Student Research at Duke

I hope some people like my previous post, because you have no idea what kind of hell I had to go through to get it to work.  Thanks for reading!

        So, last night I sat down to make a post, and before I was done writing I had to get up to get my laundry.  Instinctively, I hit the “save” key to safeguard my work from deletion.  Apparently, I did not hit “save” in the correct way, because my computer interpreted the command as “delete.”  Clearly frustrated, I quit for the night.  So, about one hour ago I sat down and attempted to post again.  After completing a thoughtful and insightful post (in my opinion), I pressed the “publish” key, which the computer again interpreted as “delete.”  Anyway, I cannot say that I am particularly pleased.  So I will try one more time, although it will be touch to reproduce the gold that was my second attempt!  

  I began this week in the lab by splitting the line of cells that I have been taking care of, and followed that up by finishing the western blot I started last week.  One annoying aspect of the western blot (and many lab procedures) is that it takes a very long time.  For example, yesterday I first had to incubate my protein membrane with a primary antibody for one hour, change solutions three times and incubate for three ten minute intervals, then incubate with a secondary antibody for another hour followed by three ten-minute incubations with solution changes.  During those steps, there is not much that you can do other than sit and wait.  I almost wish that there was more work to do!  Anyway, after that was done I began to image the protein membranes.  If the previous steps had been done correctly, the antibodies of the previous steps should have bound to the protein of interest (Rac1) such that bands representing the protein would show up on the images.  I imaged the protein membranes using two different techniques: a specialized scanner and film.  Using the scanner was not particularly interesting, but imaging using the film was an experience.  I first had to go into a dark room.  The entrance to this little room was not like the usual door, but instead like a revolving door that was a small capsule that let in absolutely no light.  Most of the time we had to work in almost complete darkness in order to not destroy the films.  Anyway, the end result of all of this imaging showed that I had indeed isolated and marked Rac1, which was the main goal of this experiment.  Other aspects of the experiment could have been performed more efficiently/better, but it was for practice and I am sure that I will become completely proficient in the necessary lab procedures over the course of this program.  At this point in the program I feel pretty well adjusted to working in a lab.  Every day I am becoming more familiar with lab protocol and simply where everything is.  I am also used to walking to the lab every day and the hot and very, very humid conditions that make up the North Carolina climate. 

I realize that the purpose of this blog is to share my experiences in the Howard Hughes program, but there are some unrelated subjects that I feel I must discuss.  I believe that these outside topics will both make my blog more interesting and increase the readership, which we all know is key.   

1.) I am very dissapointed that Roger Federer once again failed in his bid to win the French Open and the career Grand Slam.  He was thwarted by none other than the clay-court king Rafael Nadal for the third time in a row.  I have nothing against Nadal, but for the time being he is nothing but a clay-court specialist (perhaps the best ever) whereas Federer is likely the best around player in the history of the game and deserves to have the career Grand Slam.  Barring injuries, Roger Federer will most likely shatter Pete Sampras’ record of 14 Grand Slam titles.     

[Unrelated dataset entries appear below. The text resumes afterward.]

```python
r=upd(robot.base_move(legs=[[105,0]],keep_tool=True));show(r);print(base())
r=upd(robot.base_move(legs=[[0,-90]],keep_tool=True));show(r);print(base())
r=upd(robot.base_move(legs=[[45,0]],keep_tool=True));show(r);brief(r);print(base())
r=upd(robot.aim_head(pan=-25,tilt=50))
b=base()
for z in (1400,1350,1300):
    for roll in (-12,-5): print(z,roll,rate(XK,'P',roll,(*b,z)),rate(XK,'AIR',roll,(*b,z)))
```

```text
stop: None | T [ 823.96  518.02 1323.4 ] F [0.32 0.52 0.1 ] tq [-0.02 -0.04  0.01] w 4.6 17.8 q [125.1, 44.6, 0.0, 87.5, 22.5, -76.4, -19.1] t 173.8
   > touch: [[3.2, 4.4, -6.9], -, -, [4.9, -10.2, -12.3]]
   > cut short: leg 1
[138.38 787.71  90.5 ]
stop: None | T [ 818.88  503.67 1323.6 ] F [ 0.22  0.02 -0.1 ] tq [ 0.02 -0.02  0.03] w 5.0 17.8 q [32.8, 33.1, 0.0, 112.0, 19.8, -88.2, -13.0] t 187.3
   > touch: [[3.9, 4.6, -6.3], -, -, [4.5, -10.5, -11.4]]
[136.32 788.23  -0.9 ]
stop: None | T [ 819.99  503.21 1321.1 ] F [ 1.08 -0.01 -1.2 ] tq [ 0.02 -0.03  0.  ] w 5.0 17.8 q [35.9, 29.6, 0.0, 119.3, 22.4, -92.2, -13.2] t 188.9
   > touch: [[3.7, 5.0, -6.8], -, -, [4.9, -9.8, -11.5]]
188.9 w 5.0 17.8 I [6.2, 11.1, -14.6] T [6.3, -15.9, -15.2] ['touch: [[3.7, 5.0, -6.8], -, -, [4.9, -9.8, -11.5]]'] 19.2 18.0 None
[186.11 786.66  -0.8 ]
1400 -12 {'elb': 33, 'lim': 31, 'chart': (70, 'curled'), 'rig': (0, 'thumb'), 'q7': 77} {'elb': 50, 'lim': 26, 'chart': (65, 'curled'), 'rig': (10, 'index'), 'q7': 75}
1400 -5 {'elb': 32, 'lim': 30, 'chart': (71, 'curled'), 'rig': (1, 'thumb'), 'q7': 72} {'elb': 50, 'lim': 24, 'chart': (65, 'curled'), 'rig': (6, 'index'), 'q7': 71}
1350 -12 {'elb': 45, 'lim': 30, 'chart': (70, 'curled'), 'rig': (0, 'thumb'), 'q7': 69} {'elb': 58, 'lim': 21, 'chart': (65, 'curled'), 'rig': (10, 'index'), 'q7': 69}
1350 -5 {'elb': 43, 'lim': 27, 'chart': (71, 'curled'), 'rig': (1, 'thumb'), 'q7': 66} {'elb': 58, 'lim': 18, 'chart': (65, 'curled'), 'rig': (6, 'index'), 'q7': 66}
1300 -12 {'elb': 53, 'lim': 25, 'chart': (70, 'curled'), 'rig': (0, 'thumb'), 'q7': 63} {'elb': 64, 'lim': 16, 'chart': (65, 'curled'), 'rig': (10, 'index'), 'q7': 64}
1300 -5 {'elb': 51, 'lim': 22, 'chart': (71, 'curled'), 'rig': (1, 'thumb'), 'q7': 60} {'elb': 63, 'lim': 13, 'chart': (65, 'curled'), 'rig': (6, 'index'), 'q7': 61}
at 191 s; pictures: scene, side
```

2.) The San Antonio Spurs will crush the Cleveland Cavaliers.  Lebron is very good, but Tim Duncan and Tony Parker are too much and I predict the Cavs will lose at home tonight.    

3.) I am so sick and tired of hearing people say how good the New England Patriots are.  They haven’t even gone to training camp yet, much less played a game and so many people are ready to hand them the Super Bowl.  People, if you must crown them so prematurely, at least watch a regular season game or two.     Thanks for reading my blog.  Pictures will be coming soon, assuming the upload glitch was  fixed.

Well, this is my first post.  I never imagined that I would ever write a blog, but this was inevitable (The program told us we would all be writing blogs, and here I am), so I will try to do a good job.  All this week I have been working in Dr. Ryohei Yasuda’s lab in the neurobiology department, working under a post-doc named Hideji.  My research this summer will involve imaging two proteins called Rac1 and RhoA in living cells.  Doing this requires one to be able to exploit and understand a phenomenon called fluorescence resonance energy transfer, or FRET.  When I was first told this is what I would be doing, I was completely shocked as I had never even heard of this “FRET”, and it was supposed to be one of the principle concepts behind my project.  As I read more about the topic, I became very interested and I am glad that this is what I will be doing.

Unfortunately, there was no FRET this week.  Most of my time thus far has been spent becoming proficient in elementary lab techniques.  so far, the things I have learned are how to split cell cultures, make electrophoresis gel by hand, run an electrophoresis machine, and carry out western blotting, to name a few.  Hideji has been great showing me how to do all of these things, and I’m sure he’s had to take a good amount of time away from his own research to help me.  Anyway, its been a pretty good first week and I look forward to learning more and getting involved in the actual project.